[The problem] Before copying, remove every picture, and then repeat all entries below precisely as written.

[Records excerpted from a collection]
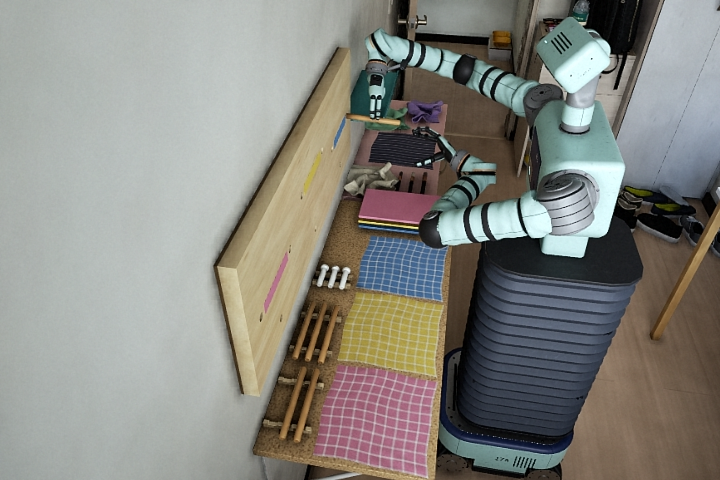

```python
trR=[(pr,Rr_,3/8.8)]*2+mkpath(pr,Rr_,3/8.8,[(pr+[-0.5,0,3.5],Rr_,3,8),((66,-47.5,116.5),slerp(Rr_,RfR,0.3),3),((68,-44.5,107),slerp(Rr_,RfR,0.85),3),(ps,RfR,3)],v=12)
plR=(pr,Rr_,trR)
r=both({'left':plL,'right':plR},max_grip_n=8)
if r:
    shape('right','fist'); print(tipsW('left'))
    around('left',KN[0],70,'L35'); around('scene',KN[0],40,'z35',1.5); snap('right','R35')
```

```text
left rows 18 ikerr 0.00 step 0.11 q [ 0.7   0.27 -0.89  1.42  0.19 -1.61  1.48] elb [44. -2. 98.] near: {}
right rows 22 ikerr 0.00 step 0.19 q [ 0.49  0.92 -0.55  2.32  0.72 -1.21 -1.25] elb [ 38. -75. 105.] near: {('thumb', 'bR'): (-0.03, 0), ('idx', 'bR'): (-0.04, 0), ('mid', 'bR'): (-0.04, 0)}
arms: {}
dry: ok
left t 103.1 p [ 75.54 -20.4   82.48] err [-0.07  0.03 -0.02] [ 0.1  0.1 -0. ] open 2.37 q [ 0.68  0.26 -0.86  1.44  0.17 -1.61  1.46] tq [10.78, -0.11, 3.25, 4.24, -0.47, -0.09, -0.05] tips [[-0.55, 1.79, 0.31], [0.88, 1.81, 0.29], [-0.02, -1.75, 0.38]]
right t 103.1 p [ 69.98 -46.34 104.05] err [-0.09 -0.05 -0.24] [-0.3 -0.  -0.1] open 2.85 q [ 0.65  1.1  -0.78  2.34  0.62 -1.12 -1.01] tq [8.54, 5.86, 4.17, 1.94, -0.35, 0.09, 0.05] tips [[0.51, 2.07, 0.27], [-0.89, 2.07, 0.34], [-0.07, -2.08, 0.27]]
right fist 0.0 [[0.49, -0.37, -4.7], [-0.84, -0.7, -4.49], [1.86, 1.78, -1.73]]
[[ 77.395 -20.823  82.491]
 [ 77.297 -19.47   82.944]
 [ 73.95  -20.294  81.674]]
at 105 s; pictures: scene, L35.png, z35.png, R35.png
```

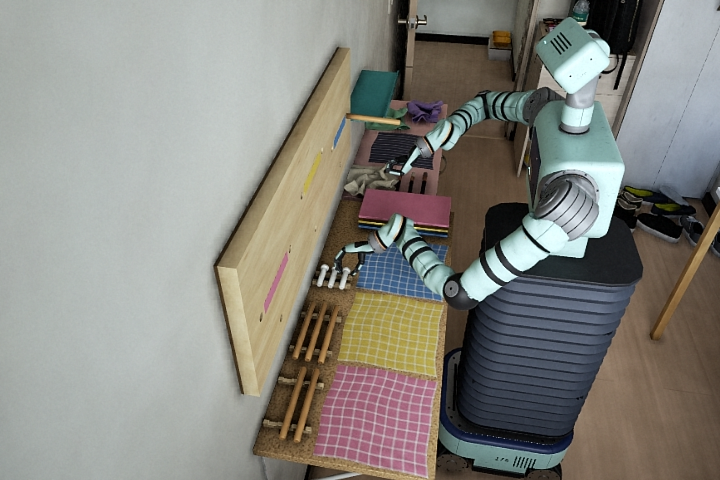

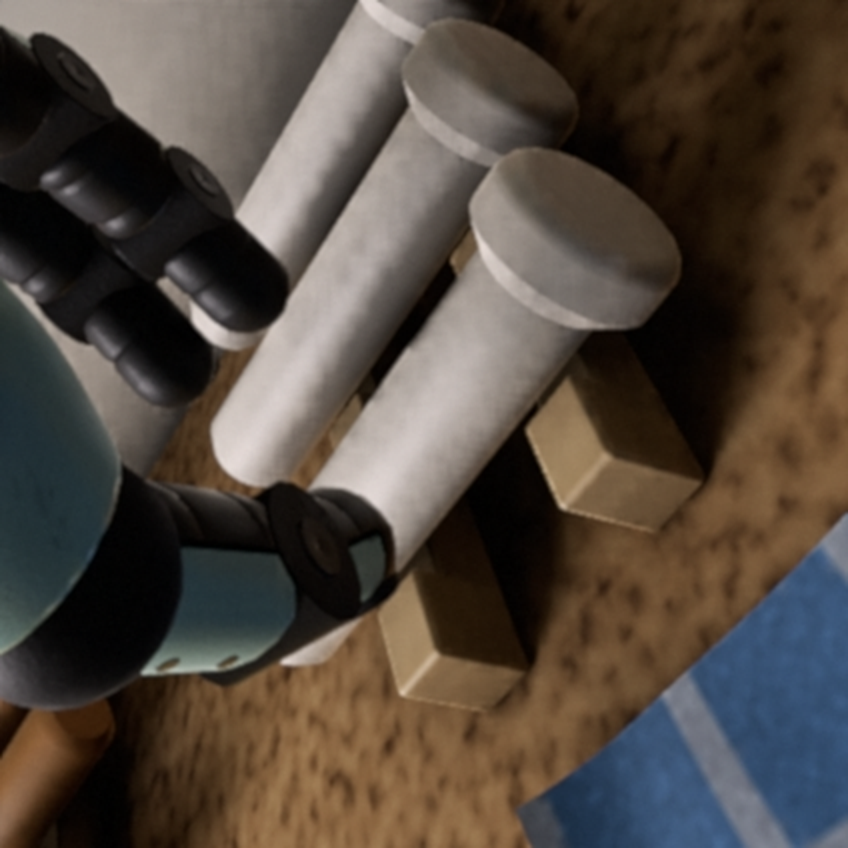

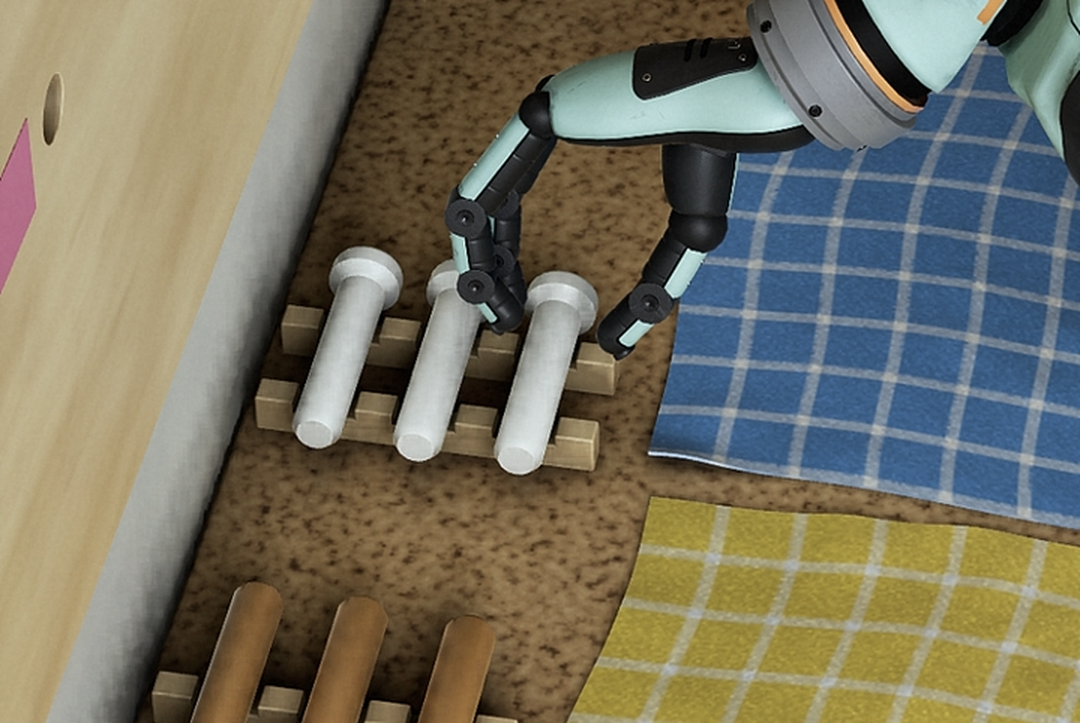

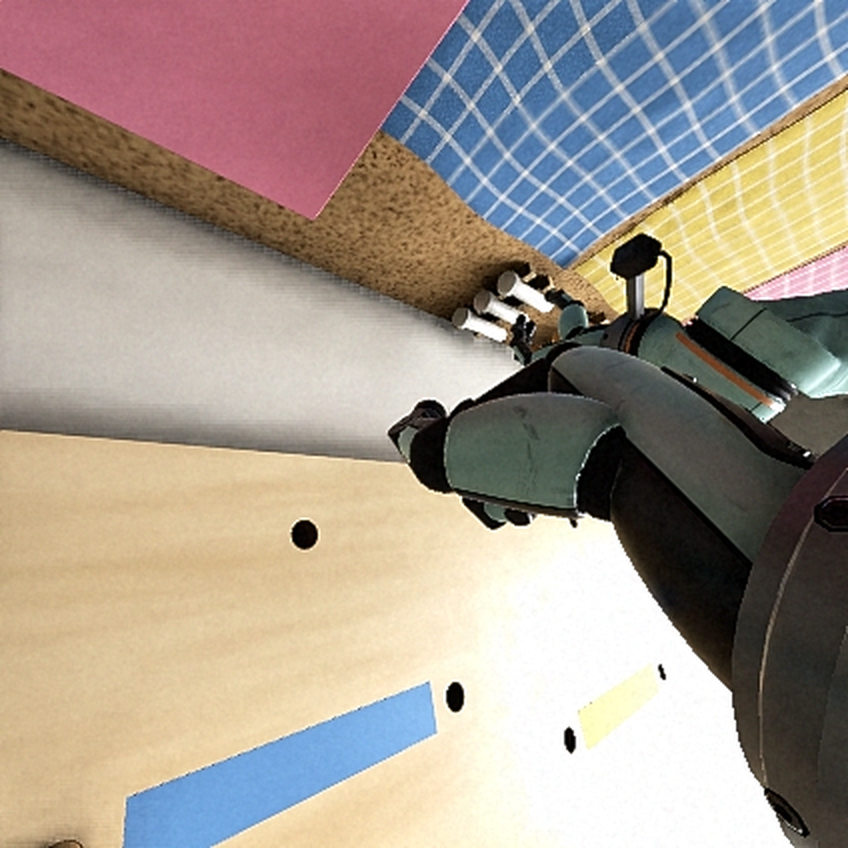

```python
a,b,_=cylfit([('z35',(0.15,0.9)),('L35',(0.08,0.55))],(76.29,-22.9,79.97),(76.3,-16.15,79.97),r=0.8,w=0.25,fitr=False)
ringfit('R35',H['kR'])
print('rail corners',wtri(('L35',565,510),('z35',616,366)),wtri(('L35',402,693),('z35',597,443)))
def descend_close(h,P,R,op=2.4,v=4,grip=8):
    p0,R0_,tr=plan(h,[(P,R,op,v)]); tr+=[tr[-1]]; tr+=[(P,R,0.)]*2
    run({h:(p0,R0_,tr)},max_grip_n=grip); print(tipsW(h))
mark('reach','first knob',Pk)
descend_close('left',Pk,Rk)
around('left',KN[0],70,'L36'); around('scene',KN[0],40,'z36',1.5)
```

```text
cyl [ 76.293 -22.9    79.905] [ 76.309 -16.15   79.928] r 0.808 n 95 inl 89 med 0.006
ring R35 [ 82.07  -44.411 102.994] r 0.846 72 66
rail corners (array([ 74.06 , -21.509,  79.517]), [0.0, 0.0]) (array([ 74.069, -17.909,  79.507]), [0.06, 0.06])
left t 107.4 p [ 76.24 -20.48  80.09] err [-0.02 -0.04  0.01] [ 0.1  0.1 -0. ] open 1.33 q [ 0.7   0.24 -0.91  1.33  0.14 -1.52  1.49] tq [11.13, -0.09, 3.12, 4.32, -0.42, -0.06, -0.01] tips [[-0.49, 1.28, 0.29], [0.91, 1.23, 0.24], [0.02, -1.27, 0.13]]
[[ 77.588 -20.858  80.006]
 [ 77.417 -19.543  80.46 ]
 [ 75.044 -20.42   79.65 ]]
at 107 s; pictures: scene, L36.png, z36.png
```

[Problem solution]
```python
trR=[(pr,Rr_,3/8.8)]*2+mkpath(pr,Rr_,3/8.8,[(pr+[-0.5,0,3.5],Rr_,3,8),((66,-47.5,116.5),slerp(Rr_,RfR,0.3),3),((68,-44.5,107),slerp(Rr_,RfR,0.85),3),(ps,RfR,3)],v=12)
plR=(pr,Rr_,trR)
r=both({'left':plL,'right':plR},max_grip_n=8)
if r:
    shape('right','fist'); print(tipsW('left'))
    around('left',KN[0],70,'L35'); around('scene',KN[0],40,'z35',1.5); snap('right','R35')
```

```text
left rows 18 ikerr 0.00 step 0.11 q [ 0.7   0.27 -0.89  1.42  0.19 -1.61  1.48] elb [44. -2. 98.] near: {}
right rows 22 ikerr 0.00 step 0.19 q [ 0.49  0.92 -0.55  2.32  0.72 -1.21 -1.25] elb [ 38. -75. 105.] near: {('thumb', 'bR'): (-0.03, 0), ('idx', 'bR'): (-0.04, 0), ('mid', 'bR'): (-0.04, 0)}
arms: {}
dry: ok
left t 103.1 p [ 75.54 -20.4   82.48] err [-0.07  0.03 -0.02] [ 0.1  0.1 -0. ] open 2.37 q [ 0.68  0.26 -0.86  1.44  0.17 -1.61  1.46] tq [10.78, -0.11, 3.25, 4.24, -0.47, -0.09, -0.05] tips [[-0.55, 1.79, 0.31], [0.88, 1.81, 0.29], [-0.02, -1.75, 0.38]]
right t 103.1 p [ 69.98 -46.34 104.05] err [-0.09 -0.05 -0.24] [-0.3 -0.  -0.1] open 2.85 q [ 0.65  1.1  -0.78  2.34  0.62 -1.12 -1.01] tq [8.54, 5.86, 4.17, 1.94, -0.35, 0.09, 0.05] tips [[0.51, 2.07, 0.27], [-0.89, 2.07, 0.34], [-0.07, -2.08, 0.27]]
right fist 0.0 [[0.49, -0.37, -4.7], [-0.84, -0.7, -4.49], [1.86, 1.78, -1.73]]
[[ 77.395 -20.823  82.491]
 [ 77.297 -19.47   82.944]
 [ 73.95  -20.294  81.674]]
at 105 s; pictures: scene, L35.png, z35.png, R35.png
```





```python
a,b,_=cylfit([('z35',(0.15,0.9)),('L35',(0.08,0.55))],(76.29,-22.9,79.97),(76.3,-16.15,79.97),r=0.8,w=0.25,fitr=False)
ringfit('R35',H['kR'])
print('rail corners',wtri(('L35',565,510),('z35',616,366)),wtri(('L35',402,693),('z35',597,443)))
def descend_close(h,P,R,op=2.4,v=4,grip=8):
    p0,R0_,tr=plan(h,[(P,R,op,v)]); tr+=[tr[-1]]; tr+=[(P,R,0.)]*2
    run({h:(p0,R0_,tr)},max_grip_n=grip); print(tipsW(h))
mark('reach','first knob',Pk)
descend_close('left',Pk,Rk)
around('left',KN[0],70,'L36'); around('scene',KN[0],40,'z36',1.5)
```

```text
cyl [ 76.293 -22.9    79.905] [ 76.309 -16.15   79.928] r 0.808 n 95 inl 89 med 0.006
ring R35 [ 82.07  -44.411 102.994] r 0.846 72 66
rail corners (array([ 74.06 , -21.509,  79.517]), [0.0, 0.0]) (array([ 74.069, -17.909,  79.507]), [0.06, 0.06])
left t 107.4 p [ 76.24 -20.48  80.09] err [-0.02 -0.04  0.01] [ 0.1  0.1 -0. ] open 1.33 q [ 0.7   0.24 -0.91  1.33  0.14 -1.52  1.49] tq [11.13, -0.09, 3.12, 4.32, -0.42, -0.06, -0.01] tips [[-0.49, 1.28, 0.29], [0.91, 1.23, 0.24], [0.02, -1.27, 0.13]]
[[ 77.588 -20.858  80.006]
 [ 77.417 -19.543  80.46 ]
 [ 75.044 -20.42   79.65 ]]
at 107 s; pictures: scene, L36.png, z36.png
```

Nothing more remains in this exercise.